Paul Thomas, Provenir
Should financial services companies making money-lending decisions use social media as a potential source of input to credit decisions? It’s something that has been debated in the industry and the media and is a concept the general public may find uncomfortable.
There is a general lack of understanding over what data could be used in this way, how it’s accessed and, in fact if it should be. Yet there can be benefits to lenders and borrowers alike of bolstering information used to determine credit worthiness with social media data. It can provide genuine demonstrations of behaviour that point to an individual’s capability and likelihood of meeting repayment terms. But the data generated by social media is vast and unstructured. The challenges around making it usable are many and significant.
There is much potential benefit to be gained in the SME sector, even though the focus on company use of social media tends to be on the consumer market. Fledgling businesses can hit a black spot in the processes, systems and procedures of banks. Their loan application isn’t treated as coming from an individual yet the start-up business has no financial history to plead its case. Banks stand to lose out if they can’t find a way through this as a start-up loan is likely to lead to a current account, a credit card and a banking relationship that could be potentially lucrative and long-term.
If lenders use the same tools they would use in assessing an individual loan application to assess that of a small business, they could make a more accurate, quicker decision.
It’s likely that, for consumers, we will see a gradual shift away from total resistance to the information they share through social channels being used by companies. People understand now that they leave a digital footprint. There is an element of expectation that companies selling to them will ‘know’ them.

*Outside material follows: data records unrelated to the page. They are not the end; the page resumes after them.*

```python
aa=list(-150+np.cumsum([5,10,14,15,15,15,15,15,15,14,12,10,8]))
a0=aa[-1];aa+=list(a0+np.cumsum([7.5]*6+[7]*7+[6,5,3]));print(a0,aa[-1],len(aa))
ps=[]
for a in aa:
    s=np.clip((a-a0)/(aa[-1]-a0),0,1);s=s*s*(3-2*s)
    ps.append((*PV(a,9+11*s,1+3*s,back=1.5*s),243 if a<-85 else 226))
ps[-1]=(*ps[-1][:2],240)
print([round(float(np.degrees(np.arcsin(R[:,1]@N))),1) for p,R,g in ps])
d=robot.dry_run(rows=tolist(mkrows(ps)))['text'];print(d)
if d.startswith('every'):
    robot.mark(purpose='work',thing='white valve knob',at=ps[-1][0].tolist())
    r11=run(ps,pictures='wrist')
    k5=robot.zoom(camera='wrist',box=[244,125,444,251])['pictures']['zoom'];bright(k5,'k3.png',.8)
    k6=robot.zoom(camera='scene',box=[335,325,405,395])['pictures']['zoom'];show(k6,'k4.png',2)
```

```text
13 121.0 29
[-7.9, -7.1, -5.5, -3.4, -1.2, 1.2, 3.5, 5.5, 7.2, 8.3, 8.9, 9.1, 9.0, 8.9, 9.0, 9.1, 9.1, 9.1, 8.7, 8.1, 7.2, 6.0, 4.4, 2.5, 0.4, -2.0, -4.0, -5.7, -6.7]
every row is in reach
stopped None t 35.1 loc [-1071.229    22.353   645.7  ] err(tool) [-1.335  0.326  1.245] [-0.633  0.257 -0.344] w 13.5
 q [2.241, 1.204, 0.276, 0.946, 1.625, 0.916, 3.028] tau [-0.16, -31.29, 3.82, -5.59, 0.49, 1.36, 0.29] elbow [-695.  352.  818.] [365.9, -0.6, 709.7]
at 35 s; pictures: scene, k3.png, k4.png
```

Importantly, people don’t tend to conform to a lifecycle anymore that could previously have been considered ‘standard’ – mortgage, car loan, pension investment and so forth. They buy homes later – if at all – they may use car pools rather than own a car that depreciates; they may invest in property for their pension. All of which adds up to a lack of credit history, a smaller credit footprint in the financial data sources lenders are used to tapping into and being shut out of the financial eco-system.
Social media can provide valuable data where traditional sources yield little. Recourse to a predictive credit score generated from analysis of social media data could mean an application that would have been rejected, is approved. It is important to lenders to reduce the time it takes to grind through the decision mill to reach an ‘approve,’ ‘defer’ or ‘reject’ outcome. Applications sitting in the pipeline are of no benefit to lenders –they are a drain on resources – or frustrated borrowers.
As consumers become more savvy about the power of the information they share through their social network channels, so they may be more inclined to grant permission for it to be used. If it gets them what they want – an approved loan application –it can be a mutually beneficial information share. Effectively, their social media channels become their opportunity to sell themselves to would-be investors.
Integrating social media data analysis into risk assessment tools is not a simple process. Online platforms evolve and change their algorithms regularly. Credit scoring technology would need to keep up. Robust analysis needs to differentiate between relevant and irrelevant data; good and bad. The focus has to be on getting at just the core data that is going to be useful to the decision making process.
Then there are issues of security, regulation and data protection that need to be understood. As practicalities and questions of ethics are worked through over time, the issue of customer trust and faith needs to also be addressed. Customers need to see the benefit of the process but also be comfortable with the journey – for some, the end may justify the means; for some it may not.
Lenders want to tap into information sources easily without needing to change legacy systems – which is expensive and time consuming – so their integration needs to be simple and backward-compatible. Adding more information sources means more data – and the data out there is vast – so robust, automated data analytics are needed to turn that data into usable information that can be acted upon.
Money lending has a very long history and the tools used today for the assessment of creditworthiness are well established and heavily relied upon. Social media is the newcomer to the group, but data is king so it has the potential to firmly establish its place.
Its usefulness will need to be proven over time. Assessing predictions underpinned by social media data against a borrower’s actual proven ability to pay will help lenders understand if the additional data does in fact help them make the right decisions, quickly.
Paul Thomas is Managing Director of the risk lifecycle technology provider Provenir.